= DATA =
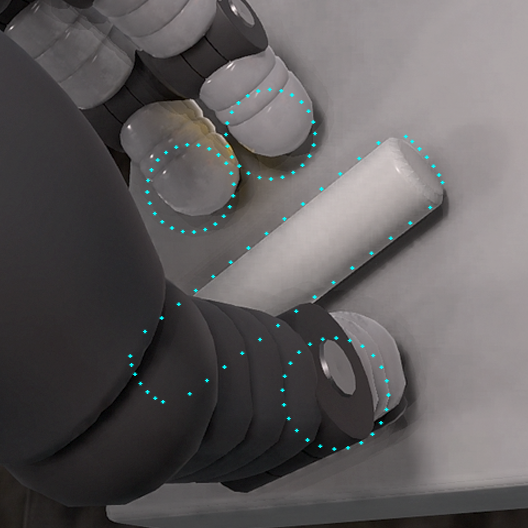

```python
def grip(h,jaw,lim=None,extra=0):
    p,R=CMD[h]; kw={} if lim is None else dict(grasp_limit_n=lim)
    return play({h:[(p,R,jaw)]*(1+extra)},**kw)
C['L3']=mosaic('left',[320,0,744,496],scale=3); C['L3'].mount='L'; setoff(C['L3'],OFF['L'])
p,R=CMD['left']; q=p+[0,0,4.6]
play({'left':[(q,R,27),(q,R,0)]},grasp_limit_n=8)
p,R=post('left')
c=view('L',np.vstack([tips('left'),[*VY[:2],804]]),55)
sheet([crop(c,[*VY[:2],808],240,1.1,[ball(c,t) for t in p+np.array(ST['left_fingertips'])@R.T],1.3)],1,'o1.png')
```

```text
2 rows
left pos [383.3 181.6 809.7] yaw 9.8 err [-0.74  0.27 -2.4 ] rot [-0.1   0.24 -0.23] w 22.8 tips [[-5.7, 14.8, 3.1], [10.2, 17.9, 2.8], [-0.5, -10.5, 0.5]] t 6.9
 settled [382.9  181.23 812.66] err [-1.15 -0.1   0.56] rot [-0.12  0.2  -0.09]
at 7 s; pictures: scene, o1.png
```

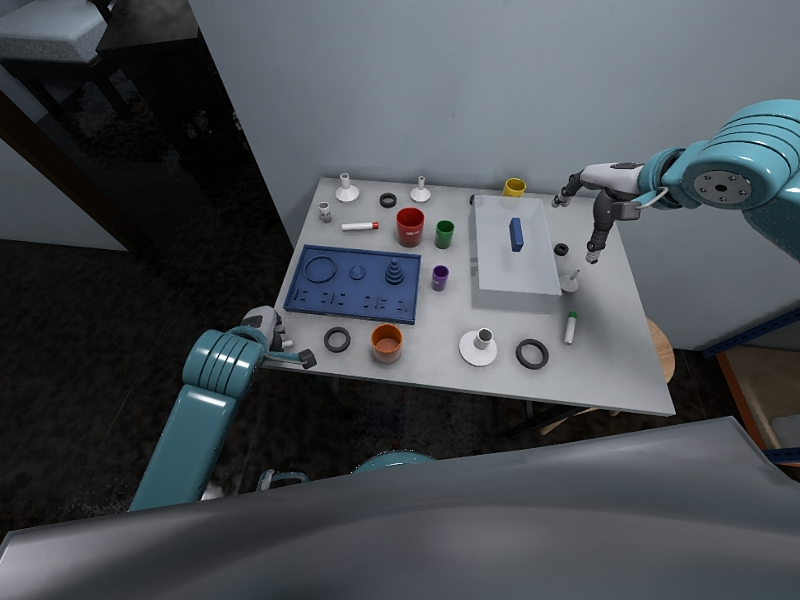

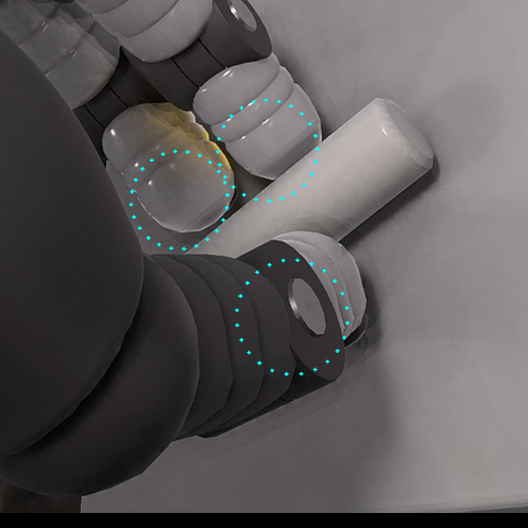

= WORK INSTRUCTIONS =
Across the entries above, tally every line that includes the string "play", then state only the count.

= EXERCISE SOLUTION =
2